Nous voici enfin partis. Il était temps après 4 heures d’attente. D’autant que nous avons au moins 3 heures de pirogue pour parvenir à destination.
Avec à droite et à gauche, de la forêt, encore de la forêt, toujours de la forêt, on peut se prendre au choix pour Jane, une amazone ou une aventurière. Lors de la navigation, on croise des orpailleurs clandestins au regard noir à bord d’embarcations surchargées d’étranges bidons. On entend le chant des oiseaux, les cris des singes hurleurs. On est ballotté par les rapides, etc.
Enfin, Taluen apparaît. Bienvenue dans un village amérindien. Du fleuve, on distingue d’abord le village traditionnel, mais aussi le logo de la poste, une cabine téléphonique et un drapeau français. Descendu de la pirogue, ce n’est pas l’affluence des rues de Paris. Il règne une atmosphère de temps suspendu. Il fait chaud, très chaud. Le village est endormi. Il se réveille en fin de journée lorsque chacun reprend ses activités domestiques, ses jeux, ses travaux d’artisanat ou d’agriculteur aux champs.
Je m’installe dans le carbet d’Ayma OPOYA, le petit fils du créateur du village et aujourd’hui le capitaine de Taluen. Ayma doit partir avec sa femme pour deux jours dans un autre village présenter le projet Sawa, mais il me dit : « Bienvenue ! Fait comme chez toi. Il y a mes fils qui peuvent t’aider ». C’est l’accueil Wayana !
David et moise, les fils, sont en train de dessiner un ciel de case (un rond de fromager sur lequel on dessine la mythologie wayana). Leur père, Ayma, est un artiste réputé et il leur a transmis son savoir.
Il est 18h00. Le soleil se couche. Le repas nous attend ainsi qu’une nuit de repos qui est la bienvenue après 48 heures de voyage. Paris est déjà si loin.
Mais pas de grasse matinée au programme. Demain, dès 6h00, je me lance à la recherche d’interlocuteurs à qui soumettre vos questionnaires.
Vous avez sans doute compris que dans cette région de France, Internet et la technologie que nous connaissons en métropole n’ont pas encore débarqué. Mais, c’est promis je vous donnerai des nouvelles dans quelques jours, dès que cela sera possible.

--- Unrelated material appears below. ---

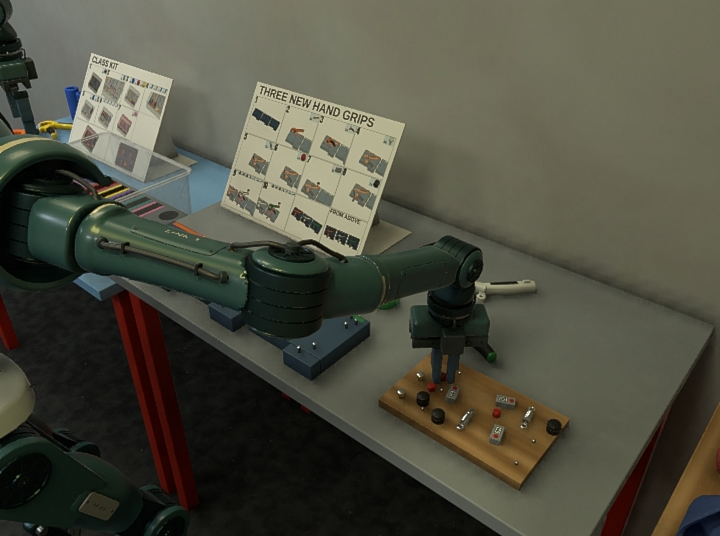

Votre envoyée spéciale en Guyane, Anne PASTOR
Un carnet de route réalisé en janvier 2020
Sources photographiques
Billet Cayenne - Maripasoula.
Le décollage depuis Cayenne. Direction Maripasoula.

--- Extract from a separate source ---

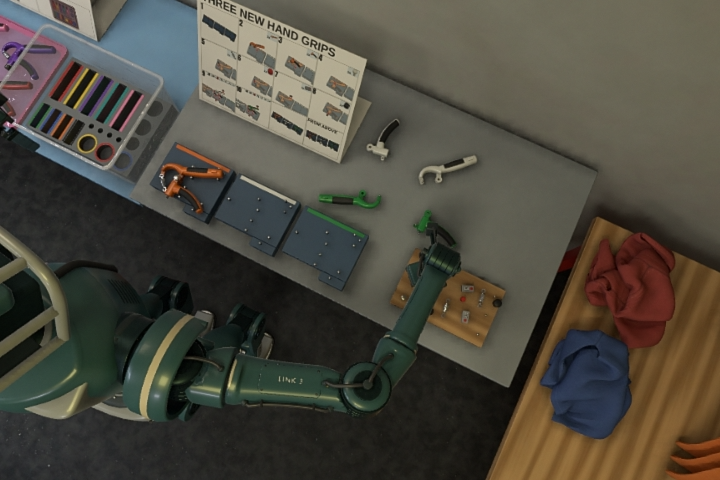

Avant de monter à bord de l’avion pour Maripasoula, certaines règles sont à respecter. Le poids des bagages est limité à 10 kilos, sinon il faut payer un supplément de 3 euros par kilo. Chaque passager est également pesé.
Le fleuve Maroni.
Arrivée à Maripasoula. Les passagers débarquent.
Les Wayanas ont leur propre embarcadère : le club Kayak. C’est ici qu’on vient chercher un transport pour « monter dans le sud » : une expression qui signifie qu’on veut se rendre dans les villages amérindiens au sud de Maripasoula.
Mais avant de suivre le fleuve Maroni, direction le Surinam pour les derniers achats dans des magasins tenus par des Chinois. Ces derniers qui ne parlent que leur langue et proposent des tarifs 30% moins chers que sur la rive française.
Vue depuis la rive du Surinam.
Un site d’orpaillage clandestin.
Enfin Taluen apparaît. Bienvenue au village amérindien. Du fleuve, on distingue d’abord le village traditionnel, mais aussi le logo de la poste, une cabine téléphonique et un drapeau français.
David et moise, les fils d’Ayma OPOYAO.
La baignade, le loisir principal des jeunes de Taluen.
Un carbet communautaire.
Le fleuve Maroni vu depuis le hamac où se repose notre envoyée spéciale.
Le père d’Ayma photographié par Dominique DARBOIS
Le grand-père et le père d’Ayma dans le livre « Parana ».